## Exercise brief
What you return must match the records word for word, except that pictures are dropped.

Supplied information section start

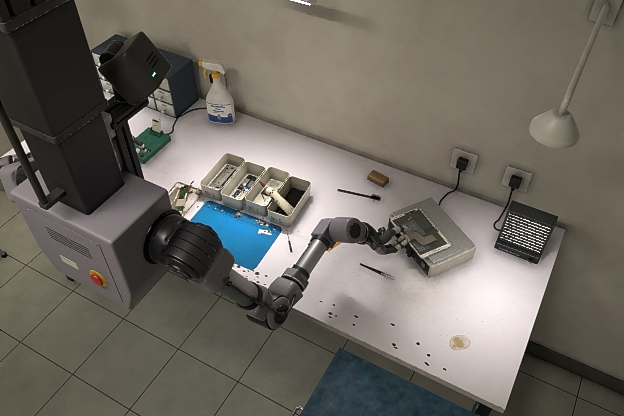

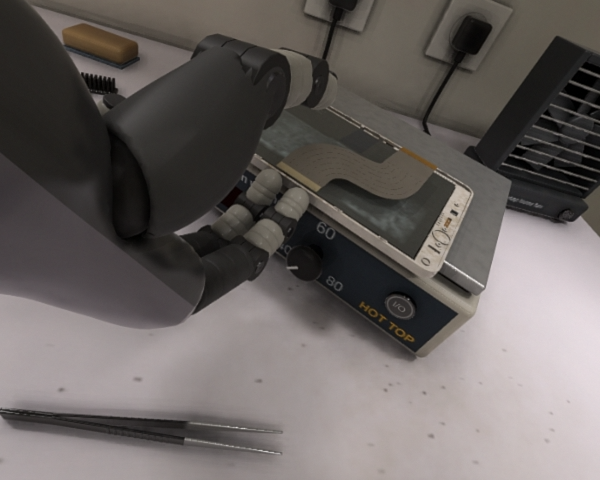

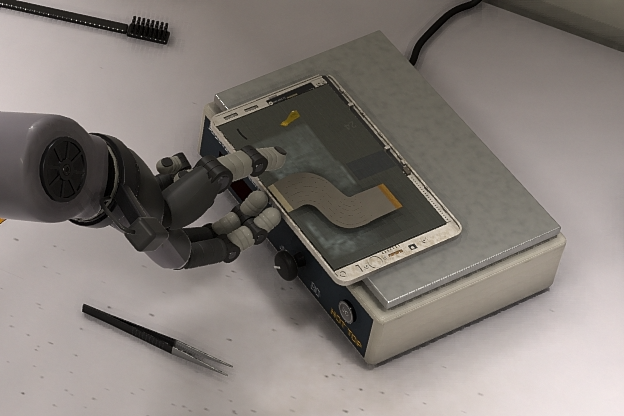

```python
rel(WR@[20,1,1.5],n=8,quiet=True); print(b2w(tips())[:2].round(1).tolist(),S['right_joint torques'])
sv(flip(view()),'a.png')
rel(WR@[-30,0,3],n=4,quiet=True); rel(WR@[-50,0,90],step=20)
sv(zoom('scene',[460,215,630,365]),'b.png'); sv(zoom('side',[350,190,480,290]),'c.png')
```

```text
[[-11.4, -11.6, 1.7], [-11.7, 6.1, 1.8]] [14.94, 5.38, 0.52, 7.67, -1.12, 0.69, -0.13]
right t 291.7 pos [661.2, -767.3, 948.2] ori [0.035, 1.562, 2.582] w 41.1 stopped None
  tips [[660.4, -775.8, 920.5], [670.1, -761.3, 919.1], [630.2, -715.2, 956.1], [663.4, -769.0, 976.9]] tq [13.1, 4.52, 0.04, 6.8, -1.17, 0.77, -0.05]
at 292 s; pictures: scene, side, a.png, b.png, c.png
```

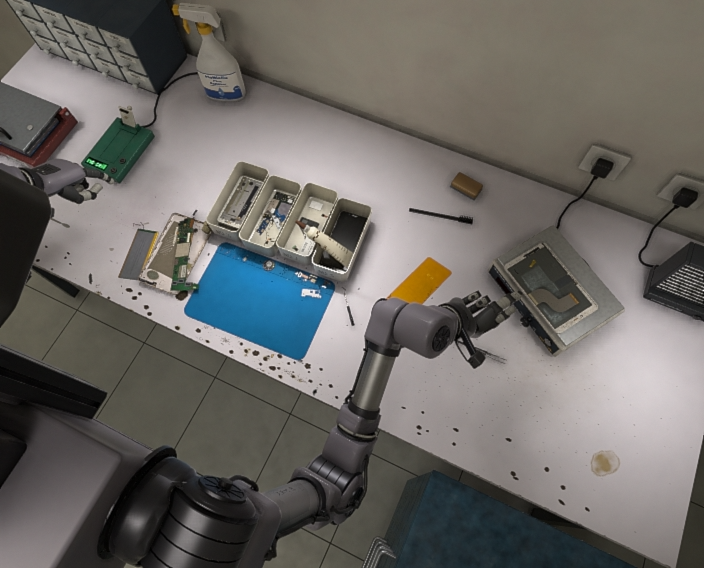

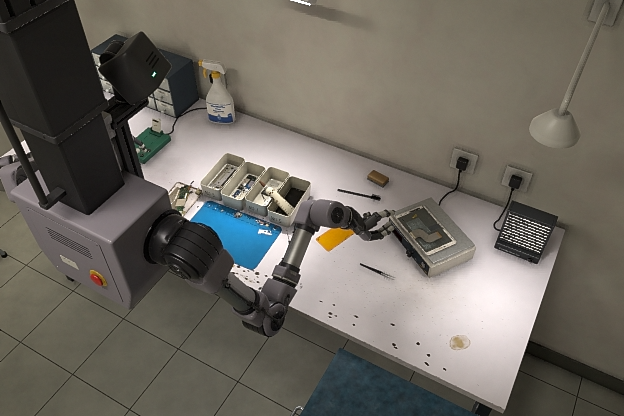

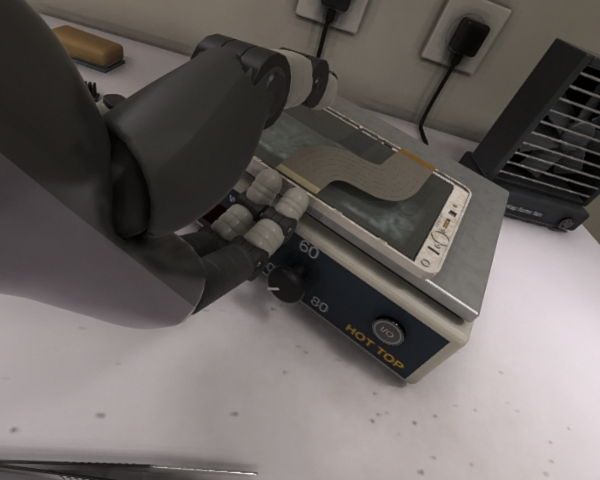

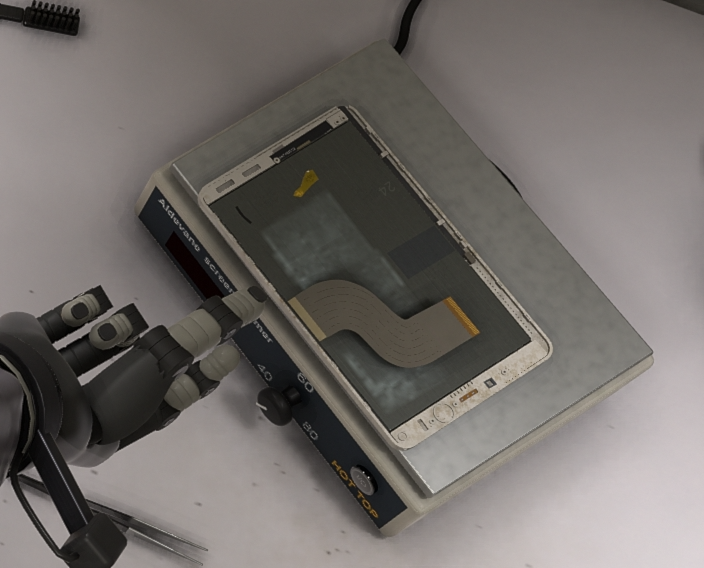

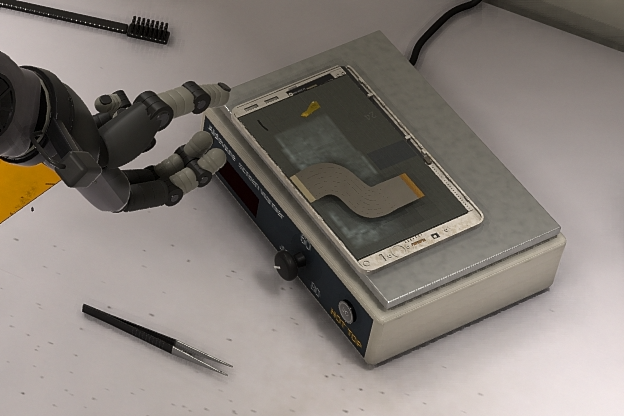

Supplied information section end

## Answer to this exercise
```python
rel(WR@[20,1,1.5],n=8,quiet=True); print(b2w(tips())[:2].round(1).tolist(),S['right_joint torques'])
sv(flip(view()),'a.png')
rel(WR@[-30,0,3],n=4,quiet=True); rel(WR@[-50,0,90],step=20)
sv(zoom('scene',[460,215,630,365]),'b.png'); sv(zoom('side',[350,190,480,290]),'c.png')
```

```text
[[-11.4, -11.6, 1.7], [-11.7, 6.1, 1.8]] [14.94, 5.38, 0.52, 7.67, -1.12, 0.69, -0.13]
right t 291.7 pos [661.2, -767.3, 948.2] ori [0.035, 1.562, 2.582] w 41.1 stopped None
  tips [[660.4, -775.8, 920.5], [670.1, -761.3, 919.1], [630.2, -715.2, 956.1], [663.4, -769.0, 976.9]] tq [13.1, 4.52, 0.04, 6.8, -1.17, 0.77, -0.05]
at 292 s; pictures: scene, side, a.png, b.png, c.png
```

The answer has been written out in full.